Tim Wöhrle gab ein starkes Comeback. Foto: Eibner

Regionalliga: Luca Kölsch erleidet Kreuzbandriss. Hessen Kassel kreuzt am Mittwoch auf. 

Es läuft beim Fußball-Regionalligisten TSG Balingen. Am Sonntag machte das Team von Cheftrainer Martin Braun und seinem kickenden Co Lukas Foel­sch den "Dreier-Hattrick" mit einem Erfolg bei Schlusslicht Eintracht Stadtallendorf perfekt.

1:0 im Nachholspiel zu Hause gegen die ambitionierten Offenbacher Kickers, 3:2 bei der Reserve des Bundesligisten VfB Stuttgart, und am Samstag der 3:0-Auswärtssieg beim Aufsteiger und Tabellenletzten Eintracht Stadtallendorf – drei Siege in Serie in der vierthöchsten deutschen Spielklasse hatte es für die Eyachstädter zuvor noch nie gegeben.

Ohnehin zeigt sich das Braun-Team nach dem Corona-Restart gut auf der Höhe. Zwar setzte es zunächst eine vermeidbare 2:3-Niederlage bei der TuS Rot-Weiß Koblenz, doch danach musste sich die TSG nur noch Spitzenreiter FSV Frankfurt, der seine jüngsten sechs Partien allesamt für sich entschieden hat, mit 0:1 geschlagen geben.

28 Punkte hat die TSG inzwischen auf dem Konto und belegt nach 17 Spieltagen den siebten Tabellenplatz. Der Vorsprung auf die Abstiegsplätze beträgt mittlerweile schon satte zehn Punkte. Das Gute bei den Balingern: Sie punkten nicht nur gegen die vermeintlich starken Gegner, sondern auch gegen jene, die im Tableau hinter ihnen rangieren. So schlugen sie nach dem Corona-Break den TSV Schott Mainz mit 4:0 und nun eben auch Stadtallendorf sicher. "Wir haben das wirklich gut gemacht. Ich habe vom Gegner im gesamten Spiel keine richtige Torchance gesehen. Defensiv hat die Mannschaft sehr diszipliniert gespielt und ist insgesamt sehr geduldig geblieben", sagt Braun.

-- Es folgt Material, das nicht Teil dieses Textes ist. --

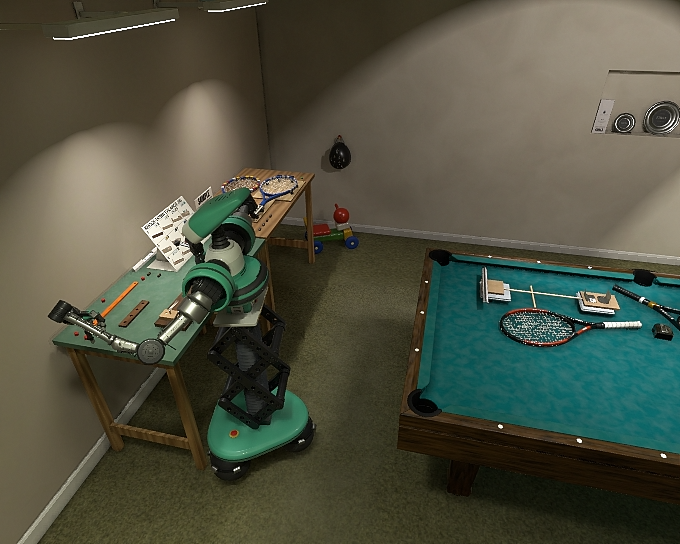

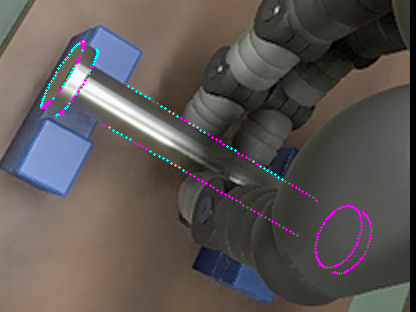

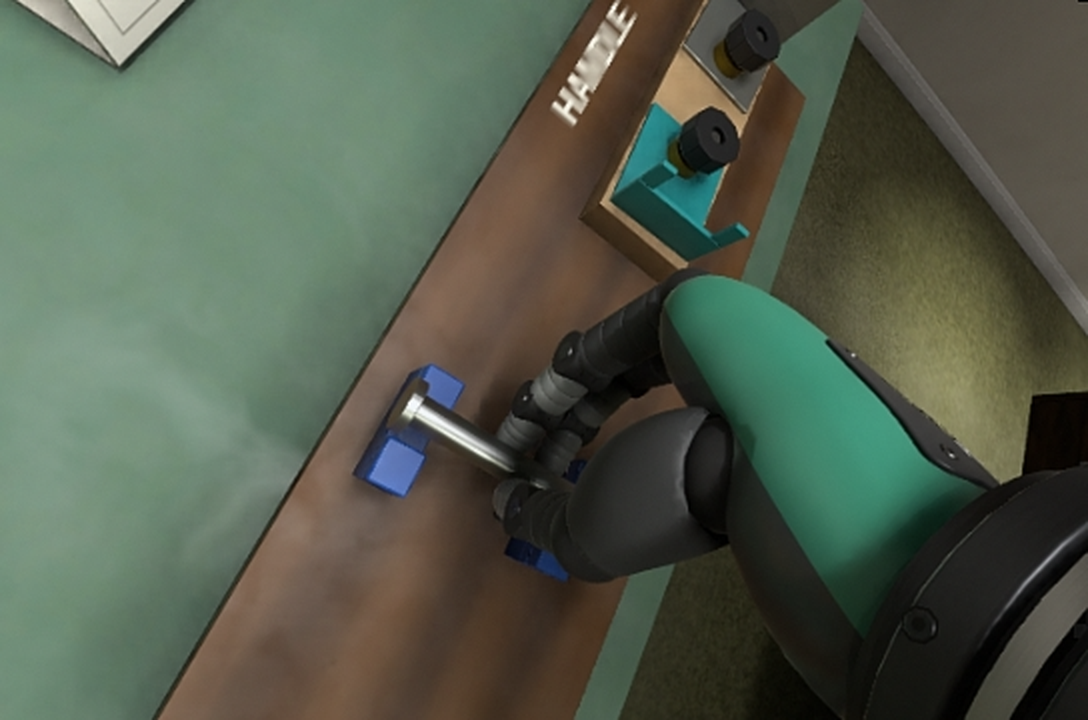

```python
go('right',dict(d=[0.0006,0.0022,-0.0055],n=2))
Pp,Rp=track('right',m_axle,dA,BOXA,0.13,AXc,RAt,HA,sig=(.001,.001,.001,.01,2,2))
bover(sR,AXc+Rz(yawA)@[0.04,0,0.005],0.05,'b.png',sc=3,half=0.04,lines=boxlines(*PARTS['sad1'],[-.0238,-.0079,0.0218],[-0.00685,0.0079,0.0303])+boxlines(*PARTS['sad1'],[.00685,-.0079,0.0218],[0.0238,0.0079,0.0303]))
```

Ende der ersten Halbzeit unterstützte Stadtallendorfs Kristian Gaudermann mit einem Eigentor die Gäste noch beim Toreschießen (39.), in der zweiten Hälfte schlossen Marc Pettenkofer (57.) und Simon Klostermann (72.) zwei sehenswerte Angriffe der Schwaben zum 3:0-Endstand ab. "Wenn man das im Training ohne Gegenspieler trainieren will, und es so klappt, wäre es sehr gut gewesen", so Braun, "gerade das 2:0 lief über acht Kontakte. Da hat die Mannschaft eine hohe Ballsicherheit und ein sehr gutes Pass-Spiel mit dem ständigen Blick nach vorne gezeigt." Ein starkes Comeback gab Tim Wöhrle. Der hatte zuletzt wegen Beschwerden an der Achillessehne fünf Spiele lang pausiert und wäre eigentlich nur für einen 30-minütigen Einsatz vorgesehen gewesen. Da sich aber Luca Leon Kölsch bereits in der ersten Halbzeit am Knie verletzte (28.), musste Wöhrle unerwartet früh ran. "Er ist körperlich auf guten Niveau gewesen und ein extrem guter Fußballer. Er war sehr schnell auf einem hohen Niveau und ist deshalb eine gute Option für die Startelf am Mittwoch im Heimspiel gegen Hessen Kassel", so Braun. Zumal es Kölsch doch schlimm erwischte. Nach einer MRT-Untersuchung am Montagnachmittag stand fest: Kölsch hat sich das vordere Kreuzband gerissen, wird sich einer Operation unterziehen müssen und lange ausfallen. "Das ist bitter. Schlimmer wäre gewesen, wenn er sich das hintere Kreuzband gerissen und auch noch andere Weichteile im Knie beschädigt hätte", sagt TSG-Trainer Braun.

Bereits um 17.30 Uhr soll die Partie der TSG gegen den früheren Erstligisten, der derzeit den 13. Tabellenplatz belegt, auf dem Kunstrasenplatz der Balinger-Bizerba-Arena angepfiffen werden. Am Montagmorgen war das Spielfelds jedoch nur zur Hälfte vom Schnee befreit. Braun nimmt’s wie es ist. "Ich hoffe, dass wir noch mal ordentlich trainieren und am Mittwoch dann auch spielen können."